LOSAT on a tracked vehicle.

I wonder how effective the CKEM would be against a ship. Could probably get a mission kill.
Not really. The rod would just go right through, and the body woudl damage maybe one compartment? There's a reason ship killing missiles tend to have big warheads. There's a lot of ship, and it tends to be blast hardened.

Was more thinking if it hit the mast or bridge.
 
I wonder how effective the CKEM would be against a ship. Could probably get a mission kill.
Not really. The rod would just go right through, and the body woudl damage maybe one compartment? There's a reason ship killing missiles tend to have big warheads. There's a lot of ship, and it tends to be blast hardened.

Was more thinking if it hit the mast or bridge.
Ships aren't tanks.

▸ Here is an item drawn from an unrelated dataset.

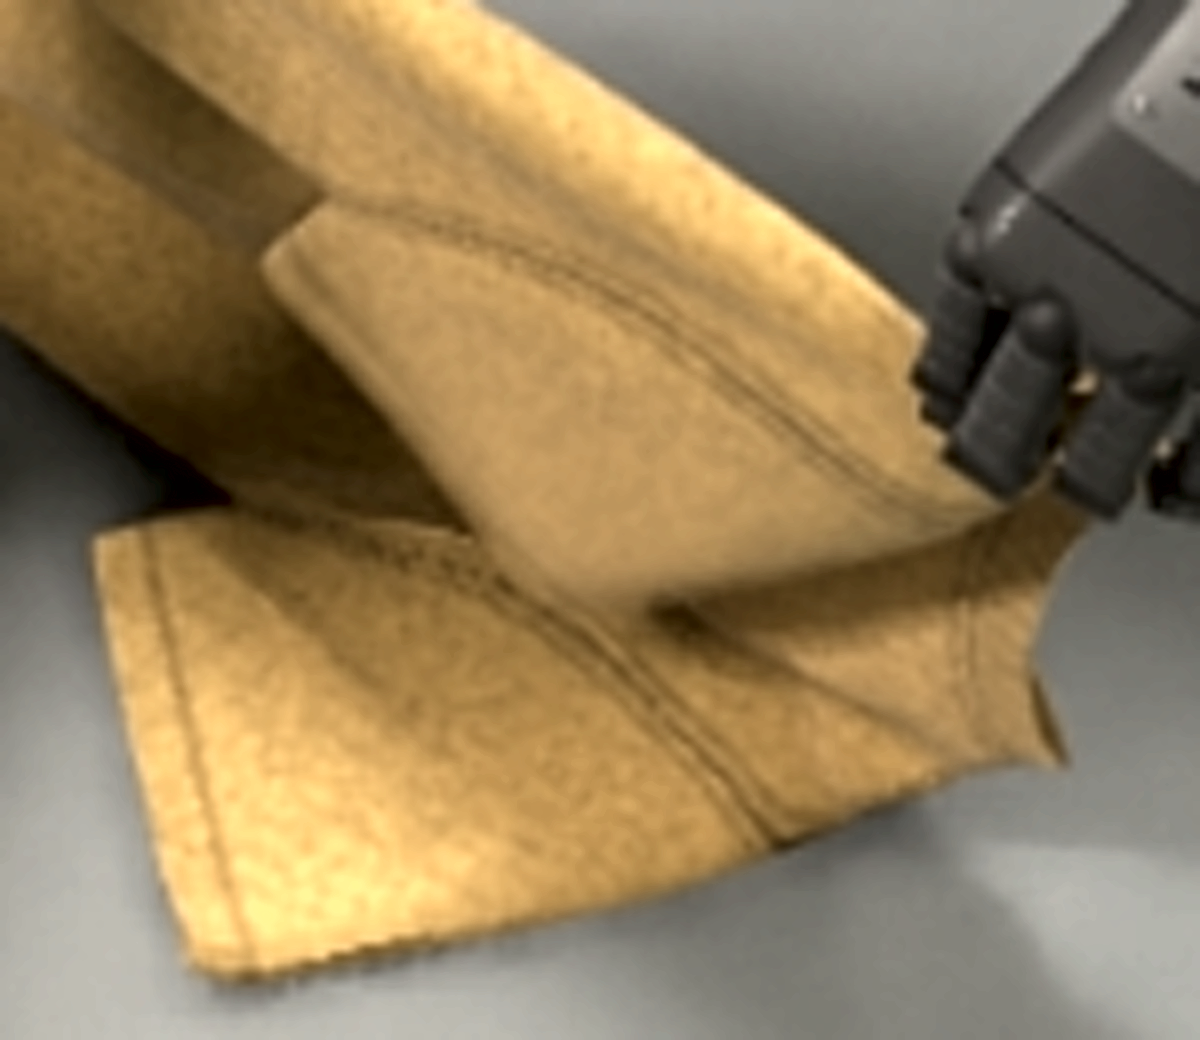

If you hit a tank, you're guaranteed to hit something that will kill the tank. Most places you can hit a ship won't kill it. Quite a few will just annoy it. To deal with ships, you need to hit them in lots of places - which means a large fragmentation warhead, or lots of small weapons.

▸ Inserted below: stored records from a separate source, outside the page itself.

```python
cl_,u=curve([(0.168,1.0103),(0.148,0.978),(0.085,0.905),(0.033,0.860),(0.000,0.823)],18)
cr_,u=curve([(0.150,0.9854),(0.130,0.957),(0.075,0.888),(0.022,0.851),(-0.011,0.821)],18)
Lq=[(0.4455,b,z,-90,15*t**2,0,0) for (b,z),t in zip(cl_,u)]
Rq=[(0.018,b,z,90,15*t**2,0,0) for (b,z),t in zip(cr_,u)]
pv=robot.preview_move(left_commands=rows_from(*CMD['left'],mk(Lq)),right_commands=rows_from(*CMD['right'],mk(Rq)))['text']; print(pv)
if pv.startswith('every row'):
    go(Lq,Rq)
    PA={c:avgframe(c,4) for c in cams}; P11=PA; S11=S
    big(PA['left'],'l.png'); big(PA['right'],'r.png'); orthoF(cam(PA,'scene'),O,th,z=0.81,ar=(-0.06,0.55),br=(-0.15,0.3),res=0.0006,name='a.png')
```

Any vaguely well-designed warship avoids single points of failure as far as possible, making anti-tank weapons very poor ship killers.
 
Unless you could have a pop-up manoeuvre where the hole through the ship breached below the waterline? That would put a hole though the vertical decks and out the bottom.
 
Unless you could have a pop-up manoeuvre where the hole through the ship breached below the waterline? That would put a hole though the vertical decks and out the bottom.
Still challlenging, most anti-armour weapons would only create a small hole (by ship standards) that would be restricted to a single watertight compartment and which would respond well to damage control measures. Something with the kinetics of LOSAT itself might be interesting, but shaping the trajectory would be challenging. Even then, I'm doubtful.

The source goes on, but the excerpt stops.